Inhaltlich konzentriert sich Global Labour History auf das transnationale - eigentlich das transkontinentale - Studium von Arbeitsbeziehungen und Arbeiterbewegungen im weitesten Sinne.
An den Beginn seiner hier vorliegenden Abhandlung stellt der niederländische Historiker Marcel van der Linden, der mit diesem Buch maßgeblich für die Etablierung dieses Forschungsfeldes, verantwortlich war, zunächst eine Ausdifferenzierung des Konzepts "Arbeit", indem er danach fragt, wie sich Arbeiter überhaupt definieren lassen beziehungsweise welche Entscheidungskriterien "freie Lohnarbeit" oder "Besitzsklaverei" bedingen. Im Anschluss daran arbeitet van der Linden verschiedene "mutualistische" Organisationsformen heraus. Gemeint sind damit
"alle freiwilligen Übereinkünfte, bei denen Personen Beiträge in eine gemeinsame Kasse einzahlen, deren Mittel nach festgelegten Vergaberegeln ganz oder teilweise an einen oder mehrere Beitragszahlende ausgezahlt werden". Dies sind zum Beispiel "Versicherungen auf Gegenseitigkeit", Konsum- oder Produktionsgenossenschaften. In Kapitel drei bringt van der Linden dann unterschiedliche Protestformen von Arbeitern zur Sprache, angefangen beim Streik über den Konsumentenprotest bis hin zur Gründung von Gewerkschaften oder internationaler Zusammenarbeit. Dass "Global Labour History" nicht nur eine transnationale, sondern auch eine interdisziplinäre Ausrichtung hat, wird mit dem letzten Kapitel deutlich, in dem verschiedene Erkenntnisse aus benachbarten Disziplinen wie die Weltsystemtheorie für den historischen Erkenntnisprozess fruchtbar gemacht werden.

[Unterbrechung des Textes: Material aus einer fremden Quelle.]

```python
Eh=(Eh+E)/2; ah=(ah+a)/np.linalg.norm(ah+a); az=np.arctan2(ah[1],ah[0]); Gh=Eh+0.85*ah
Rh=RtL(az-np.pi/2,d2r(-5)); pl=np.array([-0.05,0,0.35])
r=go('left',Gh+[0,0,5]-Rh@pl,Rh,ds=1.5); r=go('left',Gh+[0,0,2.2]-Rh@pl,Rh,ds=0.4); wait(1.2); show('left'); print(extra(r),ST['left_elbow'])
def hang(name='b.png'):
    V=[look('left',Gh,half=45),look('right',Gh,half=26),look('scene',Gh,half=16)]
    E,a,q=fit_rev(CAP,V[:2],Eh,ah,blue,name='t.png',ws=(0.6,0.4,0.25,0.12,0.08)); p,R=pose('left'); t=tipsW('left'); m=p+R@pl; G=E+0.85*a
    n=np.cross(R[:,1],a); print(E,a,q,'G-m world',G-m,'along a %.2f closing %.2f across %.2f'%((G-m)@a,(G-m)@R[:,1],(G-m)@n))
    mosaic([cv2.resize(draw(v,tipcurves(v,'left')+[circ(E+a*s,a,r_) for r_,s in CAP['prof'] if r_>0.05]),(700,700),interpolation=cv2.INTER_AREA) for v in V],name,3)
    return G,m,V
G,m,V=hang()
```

Mit diesem Band eröffnet Marcel van der Linden ein äußerst spannendes Forschungsfeld, welches der eingefahrenen Erforschung der Arbeitergeschichte zahlreiche neue Impulse verleiht. So fächert er den bisweilen monolithisch erscheinenden Begriff der Arbeit gekonnt auf, um auch den graduellen Unterschieden gerecht zu werden und auf diese Weise außereuropäische Arbeitsformen in sein Konzept der "Global Labour History" zu integrieren. Überhaupt ist der Band durchzogen von einem ungeheuren Bestreben nach begrifflicher Schärfe, wenn beispielsweise die verschiedenen Formen des Widerstands von Arbeitern ausdifferenziert werden. Bisweilen sind diese Ausführungen zwar recht theoretisch, vermessen auf diese Weise aber äußerst präzise und systematisch das Forschungsfeld. Allerdings schadet es nicht, wenn der Leser trotz der klaren Gedankenführung des Autors ein wenig wirtschaftlichen Sachverstand mitbringt, um die Feinheiten angemessen nachzuvollziehen.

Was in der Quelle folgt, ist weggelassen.